8.1 The basic procedure

Correction of paleointensity results for anisotropic TRM is based on the premise that in a weak magnetic field a TRM vector ($$\mathbf{TRM}$$) is related to the applied field vector ($$\mathbf{B}$$) by: \[ \mathbf{TRM}=\mathbf{\chi}_{TRM}\mathbf{B}, \] where $$\mathbf{\chi}_{TRM}$$ is the TRM anisotropy tensor, which is assumed to be temperature invariant (Veitch et al., 1984; Selkin et al., 2000). The anisotropy tensor can be experimentally determined by giving a specimen a full TRM or ARM in 6 different directions ($$\pm x$$, $$\pm y$$, $$\pm z$$).

To correct a paleointensity estimate, a unit vector in the direction of the ancient field ($$\mathbf{\hat{B}_{Anc}}$$; the hat denotes a unit vector) must be determined. Given a unit vector in the direction of the characteristic NRM direction ($$\mathbf{\hat{M}_{ChRM}}$$), $$\mathbf{\hat{B}_{Anc}}$$ can be calculated from: \[ \mathbf{\hat{B}_{Anc}}=\frac{ \mathbf{\chi}^{-1}_{TRM}\mathbf{\hat{M}_{ChRM}} } { \left| \mathbf{\chi}^{-1}_{TRM}\mathbf{\hat{M}_{ChRM}} \right| }. \] $$\mathbf{\hat{M}_{ChRM}}$$ is determined from the free-floating PCA fit to the NRM steps from the selected Arai plot segment.
The paleointensity correction factor, $$c$$, which is the ratio of a magnetization gained in the direction of $$\mathbf{\hat{B}_{Lab}}$$ to a magnetization gained in the direction of $$\mathbf{\hat{B}_{Anc}}$$ can then be calculated as: \[ c=\frac{ \left| \mathbf{\chi}_{TRM}\mathbf{\hat{B}_{Lab}} \right| } { \left| \mathbf{\chi}_{TRM}\mathbf{\hat{B}_{Anc}} \right| }. \] The anisotropy corrected paleointensity estimate is simply given by: \[ B_{Anc} = c{B_{Lab}}\left|b\right|. \]

Useful Note...
Two methods to correct for anisotropy have been outlined in the literature (Veitch et al., 1984; Selkin et al., 2000). The method outlined above is that derived from Veitch et al., (1984), but both methods yield identical paleointensity estimates. The method of Selkin et al., (2000), however, can have a detrimental effect of some selection statistics and the method outlined above should be the preferred approach (Paterson, 2013).

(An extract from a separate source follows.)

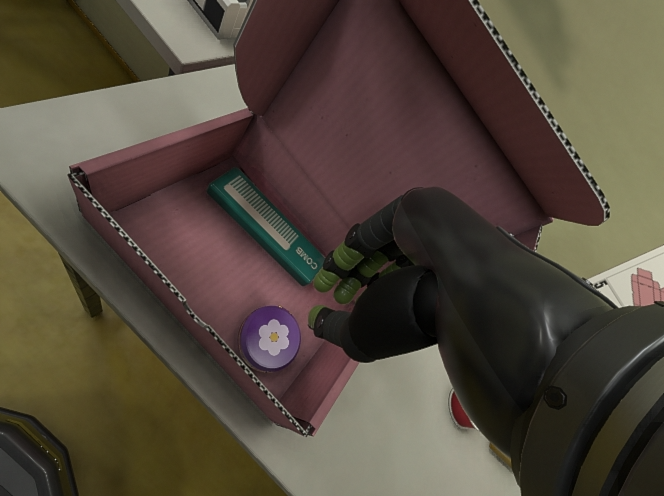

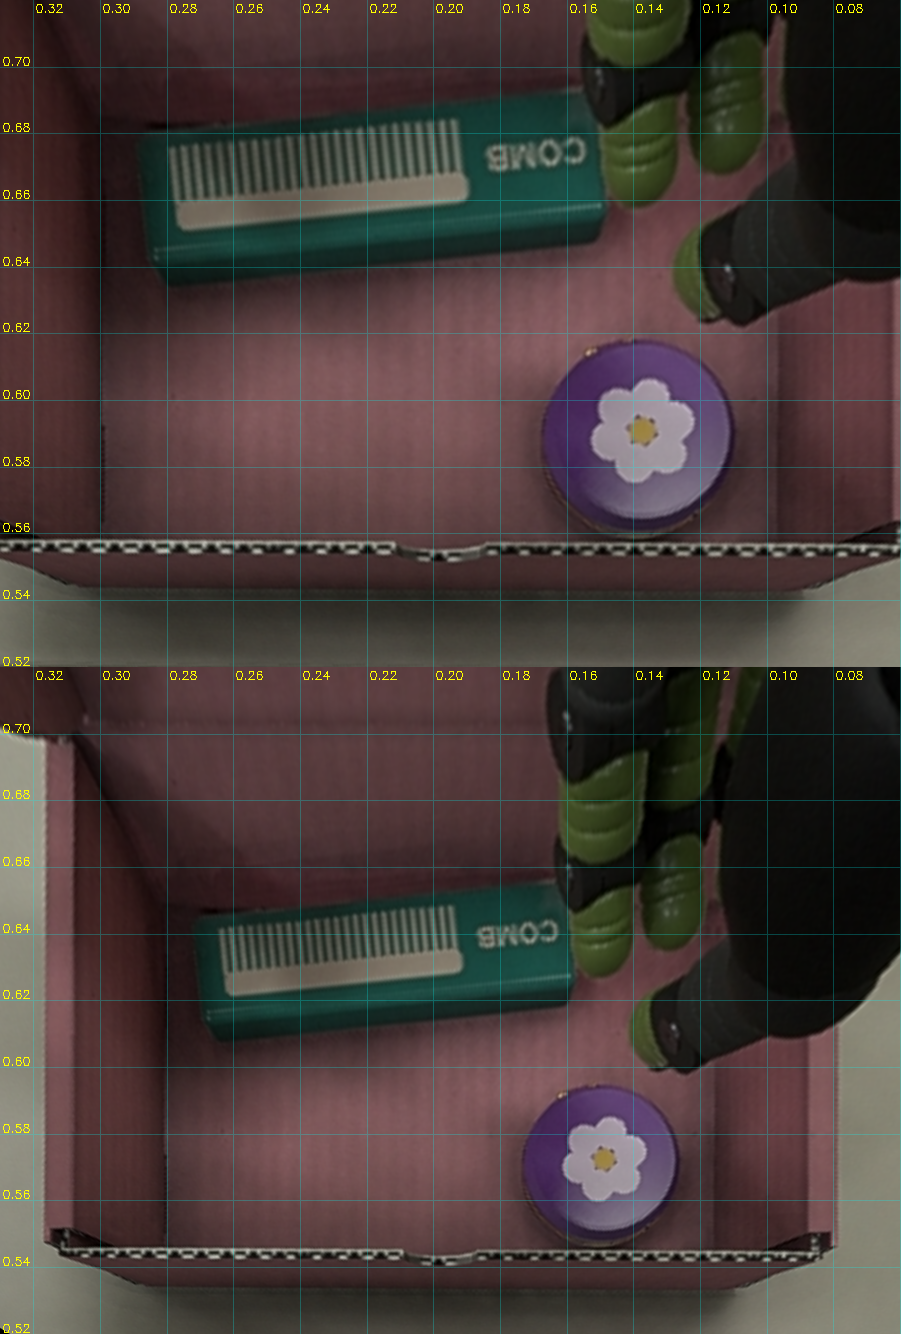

8.2 Calculation of $$\chi{TRM}$$

The anisotropy tensor, $$\mathbf{\chi}_{TRM}$$, can be mathematically represented by a 3$$\times$$3 matrix, which has 6 independent elements. \[ \mathbf{\chi}_{TRM}= \begin{pmatrix} s_1 & s_4 & s_6 \\ s_4 & s_2 & s_5 \\ s_6 & s_5 & s_3 \end{pmatrix} \] For convenience, we can define a column matrix, $$\mathbf{s}$$, which contains the 6 independent elements, $$s_j, j=1\ldots6$$.

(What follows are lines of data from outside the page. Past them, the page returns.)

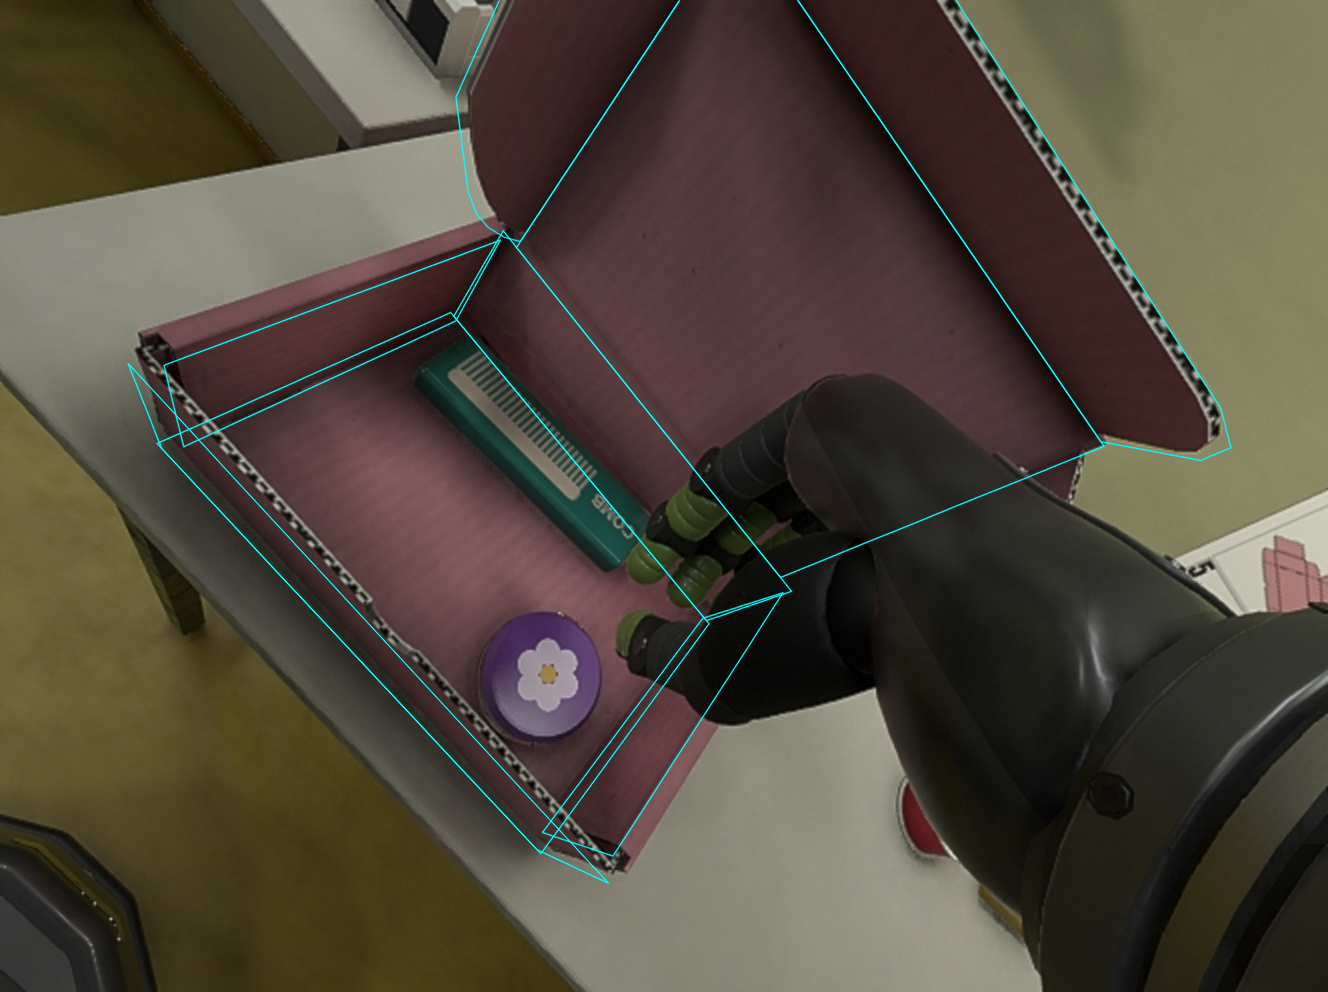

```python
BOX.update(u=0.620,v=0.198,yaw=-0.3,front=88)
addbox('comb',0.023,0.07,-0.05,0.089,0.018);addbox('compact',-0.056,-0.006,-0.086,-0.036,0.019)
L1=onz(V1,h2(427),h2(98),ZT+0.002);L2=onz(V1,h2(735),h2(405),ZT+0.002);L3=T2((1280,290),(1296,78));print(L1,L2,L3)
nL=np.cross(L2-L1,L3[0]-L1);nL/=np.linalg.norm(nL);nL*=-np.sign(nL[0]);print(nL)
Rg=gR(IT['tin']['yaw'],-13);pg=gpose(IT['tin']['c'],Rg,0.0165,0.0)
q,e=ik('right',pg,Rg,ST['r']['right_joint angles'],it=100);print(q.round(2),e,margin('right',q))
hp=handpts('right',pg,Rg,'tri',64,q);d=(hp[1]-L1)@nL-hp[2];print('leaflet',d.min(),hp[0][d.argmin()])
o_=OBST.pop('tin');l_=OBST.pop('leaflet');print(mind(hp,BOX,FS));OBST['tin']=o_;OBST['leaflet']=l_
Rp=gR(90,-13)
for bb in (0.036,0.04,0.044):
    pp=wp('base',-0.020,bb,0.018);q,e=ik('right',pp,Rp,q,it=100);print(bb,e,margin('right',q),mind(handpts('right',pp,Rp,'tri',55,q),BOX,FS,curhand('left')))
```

The TRM acquired when a specimen is placed in series of positions with respect to the applied field, can be expresses as \[ \mathbf{TRM}_i=\mathbf{A}_{i,j}\mathbf{s}_j, \] where $$i$$ denotes the $$i^{th}$$ measurement position and $$\mathbf{A}$$ is know as the design matrix and depends on the experimental design (i.e., the sequence of axes along which the field is applied).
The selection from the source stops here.